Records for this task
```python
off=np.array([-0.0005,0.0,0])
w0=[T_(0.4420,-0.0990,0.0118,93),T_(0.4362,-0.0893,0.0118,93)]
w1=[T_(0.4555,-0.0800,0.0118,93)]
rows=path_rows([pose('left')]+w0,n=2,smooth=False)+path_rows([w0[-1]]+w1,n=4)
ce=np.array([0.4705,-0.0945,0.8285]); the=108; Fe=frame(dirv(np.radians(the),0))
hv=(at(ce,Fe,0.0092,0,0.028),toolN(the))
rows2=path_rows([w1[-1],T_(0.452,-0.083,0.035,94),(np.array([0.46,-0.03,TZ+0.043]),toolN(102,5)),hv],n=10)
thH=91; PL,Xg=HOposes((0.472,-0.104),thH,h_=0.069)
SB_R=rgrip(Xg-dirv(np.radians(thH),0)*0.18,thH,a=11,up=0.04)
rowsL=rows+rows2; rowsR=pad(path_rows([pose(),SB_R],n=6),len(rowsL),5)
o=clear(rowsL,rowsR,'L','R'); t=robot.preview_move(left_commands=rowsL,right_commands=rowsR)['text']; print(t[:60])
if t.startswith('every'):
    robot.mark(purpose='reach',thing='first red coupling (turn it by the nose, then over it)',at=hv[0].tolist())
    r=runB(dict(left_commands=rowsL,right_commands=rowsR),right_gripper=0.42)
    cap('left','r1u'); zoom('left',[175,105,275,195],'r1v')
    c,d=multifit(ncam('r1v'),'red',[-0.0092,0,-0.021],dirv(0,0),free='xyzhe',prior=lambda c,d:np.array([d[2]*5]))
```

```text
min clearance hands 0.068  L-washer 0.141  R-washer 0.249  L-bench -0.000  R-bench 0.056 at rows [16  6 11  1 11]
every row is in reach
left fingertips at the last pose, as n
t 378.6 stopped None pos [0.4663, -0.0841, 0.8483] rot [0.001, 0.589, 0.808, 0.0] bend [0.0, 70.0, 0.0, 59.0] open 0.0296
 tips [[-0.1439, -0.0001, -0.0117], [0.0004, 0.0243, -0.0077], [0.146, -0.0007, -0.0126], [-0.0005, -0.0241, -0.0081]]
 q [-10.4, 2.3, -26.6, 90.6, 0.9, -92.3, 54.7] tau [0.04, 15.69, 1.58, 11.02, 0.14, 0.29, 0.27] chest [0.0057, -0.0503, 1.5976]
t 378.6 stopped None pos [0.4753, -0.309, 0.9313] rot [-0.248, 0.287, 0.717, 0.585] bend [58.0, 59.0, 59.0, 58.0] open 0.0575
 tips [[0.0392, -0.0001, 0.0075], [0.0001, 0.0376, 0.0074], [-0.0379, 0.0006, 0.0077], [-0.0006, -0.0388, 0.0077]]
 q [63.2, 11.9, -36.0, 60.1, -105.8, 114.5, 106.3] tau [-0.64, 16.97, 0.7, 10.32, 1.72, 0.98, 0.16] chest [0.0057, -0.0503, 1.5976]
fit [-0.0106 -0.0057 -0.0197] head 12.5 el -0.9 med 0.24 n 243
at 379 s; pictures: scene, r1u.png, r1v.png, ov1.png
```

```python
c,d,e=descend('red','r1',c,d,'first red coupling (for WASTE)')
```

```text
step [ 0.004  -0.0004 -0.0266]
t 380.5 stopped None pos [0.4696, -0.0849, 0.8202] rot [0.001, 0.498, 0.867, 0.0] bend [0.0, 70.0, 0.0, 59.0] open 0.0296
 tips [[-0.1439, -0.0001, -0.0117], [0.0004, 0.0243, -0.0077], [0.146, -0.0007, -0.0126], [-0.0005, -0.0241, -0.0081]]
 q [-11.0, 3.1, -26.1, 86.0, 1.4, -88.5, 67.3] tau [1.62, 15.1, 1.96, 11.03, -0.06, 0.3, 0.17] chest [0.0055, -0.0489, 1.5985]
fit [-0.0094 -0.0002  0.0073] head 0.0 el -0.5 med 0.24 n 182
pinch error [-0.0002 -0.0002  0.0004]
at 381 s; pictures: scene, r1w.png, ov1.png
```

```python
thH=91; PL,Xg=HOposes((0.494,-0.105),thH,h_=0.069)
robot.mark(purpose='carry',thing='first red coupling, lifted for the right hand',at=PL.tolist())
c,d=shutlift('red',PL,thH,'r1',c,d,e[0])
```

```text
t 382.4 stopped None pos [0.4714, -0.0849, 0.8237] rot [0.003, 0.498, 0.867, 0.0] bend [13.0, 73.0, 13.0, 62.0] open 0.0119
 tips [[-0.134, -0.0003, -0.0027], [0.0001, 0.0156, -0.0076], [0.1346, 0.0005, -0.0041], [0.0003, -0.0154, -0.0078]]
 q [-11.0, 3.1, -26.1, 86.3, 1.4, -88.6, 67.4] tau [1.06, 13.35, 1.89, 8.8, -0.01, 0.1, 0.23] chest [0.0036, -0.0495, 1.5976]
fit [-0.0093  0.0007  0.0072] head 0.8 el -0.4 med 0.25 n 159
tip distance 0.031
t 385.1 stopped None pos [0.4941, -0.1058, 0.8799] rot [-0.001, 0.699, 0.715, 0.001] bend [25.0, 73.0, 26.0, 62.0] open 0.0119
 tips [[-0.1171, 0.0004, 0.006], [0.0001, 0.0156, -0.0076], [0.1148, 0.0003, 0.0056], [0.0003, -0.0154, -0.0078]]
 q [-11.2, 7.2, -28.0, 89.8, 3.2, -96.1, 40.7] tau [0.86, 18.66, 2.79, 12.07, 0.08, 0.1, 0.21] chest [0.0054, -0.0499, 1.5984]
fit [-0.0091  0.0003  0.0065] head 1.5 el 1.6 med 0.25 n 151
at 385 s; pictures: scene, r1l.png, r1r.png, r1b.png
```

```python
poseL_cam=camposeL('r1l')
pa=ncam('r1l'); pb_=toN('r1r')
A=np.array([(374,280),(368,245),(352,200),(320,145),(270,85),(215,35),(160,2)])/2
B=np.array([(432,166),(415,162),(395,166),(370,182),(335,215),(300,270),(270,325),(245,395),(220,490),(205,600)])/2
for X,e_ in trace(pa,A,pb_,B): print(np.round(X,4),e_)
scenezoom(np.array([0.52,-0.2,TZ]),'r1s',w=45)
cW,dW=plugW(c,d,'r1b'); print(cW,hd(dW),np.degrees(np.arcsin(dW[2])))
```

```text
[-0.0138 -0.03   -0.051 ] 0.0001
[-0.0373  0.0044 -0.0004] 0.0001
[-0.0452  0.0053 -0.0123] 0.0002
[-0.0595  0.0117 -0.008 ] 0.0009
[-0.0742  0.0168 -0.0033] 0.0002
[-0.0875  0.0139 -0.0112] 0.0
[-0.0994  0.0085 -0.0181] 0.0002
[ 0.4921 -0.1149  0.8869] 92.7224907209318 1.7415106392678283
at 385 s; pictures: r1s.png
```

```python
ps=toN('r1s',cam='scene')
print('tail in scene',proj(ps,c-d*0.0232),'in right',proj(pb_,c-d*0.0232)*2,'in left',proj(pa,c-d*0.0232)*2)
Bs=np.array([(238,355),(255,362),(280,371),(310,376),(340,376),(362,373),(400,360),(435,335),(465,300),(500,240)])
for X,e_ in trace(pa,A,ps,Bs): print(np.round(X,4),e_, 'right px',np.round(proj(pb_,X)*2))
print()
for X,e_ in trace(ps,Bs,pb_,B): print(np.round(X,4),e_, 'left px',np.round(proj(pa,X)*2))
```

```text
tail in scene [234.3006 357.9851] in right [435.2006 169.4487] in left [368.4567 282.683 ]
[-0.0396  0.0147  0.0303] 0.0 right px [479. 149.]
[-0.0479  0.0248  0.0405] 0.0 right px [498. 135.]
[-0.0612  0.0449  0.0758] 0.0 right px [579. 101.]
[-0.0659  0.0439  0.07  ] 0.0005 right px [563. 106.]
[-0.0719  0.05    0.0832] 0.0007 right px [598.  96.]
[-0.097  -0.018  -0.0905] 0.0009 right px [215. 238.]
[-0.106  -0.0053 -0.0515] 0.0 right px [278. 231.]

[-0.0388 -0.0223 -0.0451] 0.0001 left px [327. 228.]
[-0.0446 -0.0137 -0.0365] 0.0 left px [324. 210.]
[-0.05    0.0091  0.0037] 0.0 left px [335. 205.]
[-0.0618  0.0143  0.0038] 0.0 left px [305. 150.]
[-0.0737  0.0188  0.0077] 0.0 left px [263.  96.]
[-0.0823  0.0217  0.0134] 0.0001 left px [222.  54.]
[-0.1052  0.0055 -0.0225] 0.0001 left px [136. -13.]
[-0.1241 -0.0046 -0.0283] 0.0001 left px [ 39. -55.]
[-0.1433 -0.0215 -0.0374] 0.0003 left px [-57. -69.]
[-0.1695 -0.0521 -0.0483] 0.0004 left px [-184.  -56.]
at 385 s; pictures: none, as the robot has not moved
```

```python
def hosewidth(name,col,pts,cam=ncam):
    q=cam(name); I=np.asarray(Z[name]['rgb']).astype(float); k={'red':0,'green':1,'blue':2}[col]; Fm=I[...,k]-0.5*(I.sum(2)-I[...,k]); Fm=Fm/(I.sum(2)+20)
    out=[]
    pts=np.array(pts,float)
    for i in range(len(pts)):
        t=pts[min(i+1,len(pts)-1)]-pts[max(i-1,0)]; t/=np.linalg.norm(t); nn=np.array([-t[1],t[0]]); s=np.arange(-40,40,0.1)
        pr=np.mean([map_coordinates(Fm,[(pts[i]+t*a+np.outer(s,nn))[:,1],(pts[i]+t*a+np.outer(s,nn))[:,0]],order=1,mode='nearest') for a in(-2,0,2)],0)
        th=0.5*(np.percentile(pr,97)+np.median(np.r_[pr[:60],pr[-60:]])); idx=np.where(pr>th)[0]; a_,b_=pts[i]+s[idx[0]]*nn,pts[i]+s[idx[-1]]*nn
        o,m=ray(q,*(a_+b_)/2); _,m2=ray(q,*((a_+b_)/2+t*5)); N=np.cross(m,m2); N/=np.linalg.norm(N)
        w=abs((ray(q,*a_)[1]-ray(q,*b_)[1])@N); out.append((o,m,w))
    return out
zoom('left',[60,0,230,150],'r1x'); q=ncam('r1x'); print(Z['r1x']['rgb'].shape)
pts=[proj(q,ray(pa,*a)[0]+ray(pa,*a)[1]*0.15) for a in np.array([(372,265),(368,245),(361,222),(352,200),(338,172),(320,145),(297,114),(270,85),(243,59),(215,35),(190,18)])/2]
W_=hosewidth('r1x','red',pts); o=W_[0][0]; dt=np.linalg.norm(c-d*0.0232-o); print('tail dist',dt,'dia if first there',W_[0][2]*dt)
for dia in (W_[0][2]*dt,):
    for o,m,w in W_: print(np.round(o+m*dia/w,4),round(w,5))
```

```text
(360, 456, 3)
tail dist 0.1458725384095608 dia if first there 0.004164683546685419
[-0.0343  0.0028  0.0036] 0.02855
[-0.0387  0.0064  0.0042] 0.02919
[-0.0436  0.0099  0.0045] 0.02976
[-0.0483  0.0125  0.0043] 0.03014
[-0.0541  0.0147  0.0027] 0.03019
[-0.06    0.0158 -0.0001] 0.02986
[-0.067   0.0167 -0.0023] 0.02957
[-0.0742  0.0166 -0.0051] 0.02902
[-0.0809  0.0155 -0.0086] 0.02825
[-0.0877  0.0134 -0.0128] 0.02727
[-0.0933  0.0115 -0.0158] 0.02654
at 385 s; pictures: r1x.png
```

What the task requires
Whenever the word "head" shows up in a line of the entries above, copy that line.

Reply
fit [-0.0106 -0.0057 -0.0197] head 12.5 el -0.9 med 0.24 n 243
fit [-0.0094 -0.0002  0.0073] head 0.0 el -0.5 med 0.24 n 182
fit [-0.0093  0.0007  0.0072] head 0.8 el -0.4 med 0.25 n 159
fit [-0.0091  0.0003  0.0065] head 1.5 el 1.6 med 0.25 n 151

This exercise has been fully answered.